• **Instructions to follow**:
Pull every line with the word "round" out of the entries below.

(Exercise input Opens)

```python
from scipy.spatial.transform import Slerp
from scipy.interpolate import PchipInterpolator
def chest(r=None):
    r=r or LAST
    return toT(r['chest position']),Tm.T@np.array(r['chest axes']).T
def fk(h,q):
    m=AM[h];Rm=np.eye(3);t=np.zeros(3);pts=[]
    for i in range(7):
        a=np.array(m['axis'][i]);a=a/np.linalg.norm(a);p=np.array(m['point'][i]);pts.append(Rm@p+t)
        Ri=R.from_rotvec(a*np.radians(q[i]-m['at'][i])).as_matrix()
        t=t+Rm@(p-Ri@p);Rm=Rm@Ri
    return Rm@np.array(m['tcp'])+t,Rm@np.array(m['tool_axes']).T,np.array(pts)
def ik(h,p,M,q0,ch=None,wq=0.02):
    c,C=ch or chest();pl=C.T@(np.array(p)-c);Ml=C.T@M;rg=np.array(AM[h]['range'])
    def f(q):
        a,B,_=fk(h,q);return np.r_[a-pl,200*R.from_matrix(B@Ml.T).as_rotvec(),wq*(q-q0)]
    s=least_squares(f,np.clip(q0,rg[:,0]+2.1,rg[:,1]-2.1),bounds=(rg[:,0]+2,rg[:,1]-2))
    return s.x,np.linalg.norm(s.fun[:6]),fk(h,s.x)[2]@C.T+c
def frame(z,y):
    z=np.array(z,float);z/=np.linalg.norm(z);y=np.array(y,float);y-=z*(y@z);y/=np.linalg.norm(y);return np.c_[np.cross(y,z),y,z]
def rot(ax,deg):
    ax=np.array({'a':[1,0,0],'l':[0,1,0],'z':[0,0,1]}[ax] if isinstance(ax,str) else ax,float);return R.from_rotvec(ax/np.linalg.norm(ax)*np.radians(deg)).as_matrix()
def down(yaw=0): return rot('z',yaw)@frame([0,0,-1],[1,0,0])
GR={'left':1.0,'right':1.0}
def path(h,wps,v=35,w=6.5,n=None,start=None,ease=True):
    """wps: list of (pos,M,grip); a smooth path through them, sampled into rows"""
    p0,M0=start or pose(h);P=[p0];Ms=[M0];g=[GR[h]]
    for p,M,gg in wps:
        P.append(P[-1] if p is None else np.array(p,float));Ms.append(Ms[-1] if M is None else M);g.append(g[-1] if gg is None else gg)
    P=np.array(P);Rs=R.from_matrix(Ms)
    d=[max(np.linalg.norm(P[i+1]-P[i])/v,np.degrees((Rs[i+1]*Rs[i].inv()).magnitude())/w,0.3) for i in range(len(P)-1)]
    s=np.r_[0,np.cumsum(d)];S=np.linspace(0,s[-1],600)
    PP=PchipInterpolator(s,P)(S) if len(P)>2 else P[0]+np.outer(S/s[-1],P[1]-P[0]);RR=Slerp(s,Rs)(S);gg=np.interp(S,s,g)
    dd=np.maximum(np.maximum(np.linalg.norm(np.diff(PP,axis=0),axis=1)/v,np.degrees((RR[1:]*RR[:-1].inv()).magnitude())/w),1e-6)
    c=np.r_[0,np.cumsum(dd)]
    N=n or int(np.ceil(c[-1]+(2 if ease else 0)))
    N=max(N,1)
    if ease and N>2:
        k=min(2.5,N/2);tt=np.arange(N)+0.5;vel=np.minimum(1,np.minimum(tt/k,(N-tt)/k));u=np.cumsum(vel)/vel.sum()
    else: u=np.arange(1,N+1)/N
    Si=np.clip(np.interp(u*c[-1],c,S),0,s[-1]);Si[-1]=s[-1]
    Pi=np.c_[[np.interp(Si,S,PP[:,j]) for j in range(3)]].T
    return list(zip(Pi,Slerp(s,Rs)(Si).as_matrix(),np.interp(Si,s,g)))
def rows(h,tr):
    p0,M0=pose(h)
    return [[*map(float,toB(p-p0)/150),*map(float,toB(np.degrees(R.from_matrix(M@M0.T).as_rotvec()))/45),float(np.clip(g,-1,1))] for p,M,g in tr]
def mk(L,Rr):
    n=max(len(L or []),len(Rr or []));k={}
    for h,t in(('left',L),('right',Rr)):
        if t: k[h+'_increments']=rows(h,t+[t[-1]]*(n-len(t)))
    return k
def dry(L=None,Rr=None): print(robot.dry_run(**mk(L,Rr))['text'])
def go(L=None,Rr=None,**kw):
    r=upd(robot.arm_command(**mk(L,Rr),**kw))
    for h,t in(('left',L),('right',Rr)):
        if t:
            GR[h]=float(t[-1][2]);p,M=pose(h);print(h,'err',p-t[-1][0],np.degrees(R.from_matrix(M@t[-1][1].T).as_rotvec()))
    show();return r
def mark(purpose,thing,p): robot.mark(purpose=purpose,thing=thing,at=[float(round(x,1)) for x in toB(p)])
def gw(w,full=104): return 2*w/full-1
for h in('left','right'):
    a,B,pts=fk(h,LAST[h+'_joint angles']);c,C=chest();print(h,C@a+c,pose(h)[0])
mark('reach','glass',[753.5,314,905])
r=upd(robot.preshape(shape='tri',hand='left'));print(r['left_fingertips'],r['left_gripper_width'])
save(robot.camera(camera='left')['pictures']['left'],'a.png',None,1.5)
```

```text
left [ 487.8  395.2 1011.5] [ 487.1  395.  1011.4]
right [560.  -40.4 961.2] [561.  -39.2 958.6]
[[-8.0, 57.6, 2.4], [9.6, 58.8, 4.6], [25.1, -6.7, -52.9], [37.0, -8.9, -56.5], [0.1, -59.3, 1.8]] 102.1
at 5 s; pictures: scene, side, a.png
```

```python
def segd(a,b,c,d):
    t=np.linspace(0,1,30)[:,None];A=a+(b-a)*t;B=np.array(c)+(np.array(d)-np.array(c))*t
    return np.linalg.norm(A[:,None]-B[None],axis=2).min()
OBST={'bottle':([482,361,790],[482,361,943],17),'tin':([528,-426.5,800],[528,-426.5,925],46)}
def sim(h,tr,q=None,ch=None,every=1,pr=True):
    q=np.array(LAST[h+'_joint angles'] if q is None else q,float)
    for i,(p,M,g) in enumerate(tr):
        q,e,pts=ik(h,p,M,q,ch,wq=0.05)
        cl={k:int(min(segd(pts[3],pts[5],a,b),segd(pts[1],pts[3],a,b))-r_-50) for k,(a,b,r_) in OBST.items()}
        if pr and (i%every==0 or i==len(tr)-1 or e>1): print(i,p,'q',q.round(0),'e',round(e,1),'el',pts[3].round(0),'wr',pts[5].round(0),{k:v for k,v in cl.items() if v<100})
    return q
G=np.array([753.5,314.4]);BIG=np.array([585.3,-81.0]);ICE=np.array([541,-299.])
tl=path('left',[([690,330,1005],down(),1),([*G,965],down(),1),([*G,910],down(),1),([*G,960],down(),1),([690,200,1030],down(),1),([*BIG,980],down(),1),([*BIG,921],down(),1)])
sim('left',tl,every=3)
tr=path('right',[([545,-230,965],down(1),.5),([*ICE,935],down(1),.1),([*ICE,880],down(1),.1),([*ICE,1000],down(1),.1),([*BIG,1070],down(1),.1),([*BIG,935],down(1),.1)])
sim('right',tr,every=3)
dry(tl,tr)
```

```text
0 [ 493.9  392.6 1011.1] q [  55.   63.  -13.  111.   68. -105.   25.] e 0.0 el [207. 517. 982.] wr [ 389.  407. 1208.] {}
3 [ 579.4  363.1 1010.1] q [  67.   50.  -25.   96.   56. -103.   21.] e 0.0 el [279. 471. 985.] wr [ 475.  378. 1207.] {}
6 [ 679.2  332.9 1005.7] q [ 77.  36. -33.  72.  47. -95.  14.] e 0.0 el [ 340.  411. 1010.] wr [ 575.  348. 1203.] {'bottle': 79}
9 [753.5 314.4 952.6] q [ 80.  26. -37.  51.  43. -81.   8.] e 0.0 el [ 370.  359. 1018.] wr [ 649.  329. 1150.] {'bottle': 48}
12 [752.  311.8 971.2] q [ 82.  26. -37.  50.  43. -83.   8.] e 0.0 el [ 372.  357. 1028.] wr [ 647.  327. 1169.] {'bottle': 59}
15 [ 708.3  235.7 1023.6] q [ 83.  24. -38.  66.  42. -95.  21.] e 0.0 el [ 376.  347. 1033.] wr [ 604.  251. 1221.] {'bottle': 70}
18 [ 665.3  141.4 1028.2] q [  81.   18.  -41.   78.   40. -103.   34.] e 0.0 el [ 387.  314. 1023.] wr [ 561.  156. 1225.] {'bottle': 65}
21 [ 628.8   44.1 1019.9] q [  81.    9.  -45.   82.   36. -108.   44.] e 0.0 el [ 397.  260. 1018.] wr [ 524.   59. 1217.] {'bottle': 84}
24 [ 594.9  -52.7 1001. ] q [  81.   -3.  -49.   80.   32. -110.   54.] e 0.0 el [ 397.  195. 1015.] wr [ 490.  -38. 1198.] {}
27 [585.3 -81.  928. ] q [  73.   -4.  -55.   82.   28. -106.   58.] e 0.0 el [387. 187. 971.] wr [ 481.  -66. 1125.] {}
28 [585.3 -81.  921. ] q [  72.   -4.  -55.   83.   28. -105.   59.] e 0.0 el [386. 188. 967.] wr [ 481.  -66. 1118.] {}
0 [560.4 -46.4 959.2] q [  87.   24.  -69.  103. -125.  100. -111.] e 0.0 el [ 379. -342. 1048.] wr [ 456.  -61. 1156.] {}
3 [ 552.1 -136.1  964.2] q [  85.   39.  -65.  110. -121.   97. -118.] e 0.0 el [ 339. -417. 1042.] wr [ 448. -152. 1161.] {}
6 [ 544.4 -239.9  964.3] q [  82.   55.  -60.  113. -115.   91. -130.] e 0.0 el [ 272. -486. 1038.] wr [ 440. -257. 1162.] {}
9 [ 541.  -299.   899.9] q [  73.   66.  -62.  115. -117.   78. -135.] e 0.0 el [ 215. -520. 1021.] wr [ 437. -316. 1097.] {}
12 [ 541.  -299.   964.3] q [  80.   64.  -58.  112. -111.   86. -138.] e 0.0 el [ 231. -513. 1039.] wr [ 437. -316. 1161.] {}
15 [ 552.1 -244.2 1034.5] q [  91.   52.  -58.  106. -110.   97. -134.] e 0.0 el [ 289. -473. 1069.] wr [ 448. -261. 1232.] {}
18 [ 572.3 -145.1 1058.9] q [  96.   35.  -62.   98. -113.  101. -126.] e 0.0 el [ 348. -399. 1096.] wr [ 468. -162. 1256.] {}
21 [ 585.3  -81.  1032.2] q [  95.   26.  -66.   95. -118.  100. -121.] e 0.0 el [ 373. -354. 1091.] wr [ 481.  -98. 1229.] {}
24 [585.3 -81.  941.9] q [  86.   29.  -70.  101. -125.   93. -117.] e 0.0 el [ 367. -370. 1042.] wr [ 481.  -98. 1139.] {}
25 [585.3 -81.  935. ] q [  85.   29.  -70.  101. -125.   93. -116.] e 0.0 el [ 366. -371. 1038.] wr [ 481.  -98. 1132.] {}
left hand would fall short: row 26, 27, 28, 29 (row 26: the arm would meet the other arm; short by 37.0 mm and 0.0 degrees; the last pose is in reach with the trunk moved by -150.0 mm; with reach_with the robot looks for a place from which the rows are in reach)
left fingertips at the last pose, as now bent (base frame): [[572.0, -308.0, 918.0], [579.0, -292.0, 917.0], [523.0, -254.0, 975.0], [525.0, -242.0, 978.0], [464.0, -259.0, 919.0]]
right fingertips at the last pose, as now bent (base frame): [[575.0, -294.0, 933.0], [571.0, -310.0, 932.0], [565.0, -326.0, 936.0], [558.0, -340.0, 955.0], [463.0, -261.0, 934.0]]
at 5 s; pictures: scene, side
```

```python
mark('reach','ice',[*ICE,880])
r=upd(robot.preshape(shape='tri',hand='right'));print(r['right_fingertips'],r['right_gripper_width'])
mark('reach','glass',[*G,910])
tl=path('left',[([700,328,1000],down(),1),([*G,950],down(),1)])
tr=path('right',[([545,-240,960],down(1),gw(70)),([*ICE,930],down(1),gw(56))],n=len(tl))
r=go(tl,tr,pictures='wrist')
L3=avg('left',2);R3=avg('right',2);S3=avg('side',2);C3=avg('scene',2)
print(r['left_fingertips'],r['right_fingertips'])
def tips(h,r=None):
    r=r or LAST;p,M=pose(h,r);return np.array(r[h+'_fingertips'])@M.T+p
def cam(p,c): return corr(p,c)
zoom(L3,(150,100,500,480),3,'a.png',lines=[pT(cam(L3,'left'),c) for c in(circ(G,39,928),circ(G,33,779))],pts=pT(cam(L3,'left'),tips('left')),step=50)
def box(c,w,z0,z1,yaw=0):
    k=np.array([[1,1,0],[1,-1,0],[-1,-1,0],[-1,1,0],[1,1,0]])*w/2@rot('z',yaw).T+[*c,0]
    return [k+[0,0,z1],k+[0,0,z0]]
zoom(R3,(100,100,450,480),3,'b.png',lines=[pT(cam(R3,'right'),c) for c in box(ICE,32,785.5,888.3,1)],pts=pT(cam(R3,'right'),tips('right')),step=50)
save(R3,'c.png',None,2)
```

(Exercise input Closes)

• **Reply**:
def mark(purpose,thing,p): robot.mark(purpose=purpose,thing=thing,at=[float(round(x,1)) for x in toB(p)])
        if pr and (i%every==0 or i==len(tr)-1 or e>1): print(i,p,'q',q.round(0),'e',round(e,1),'el',pts[3].round(0),'wr',pts[5].round(0),{k:v for k,v in cl.items() if v<100})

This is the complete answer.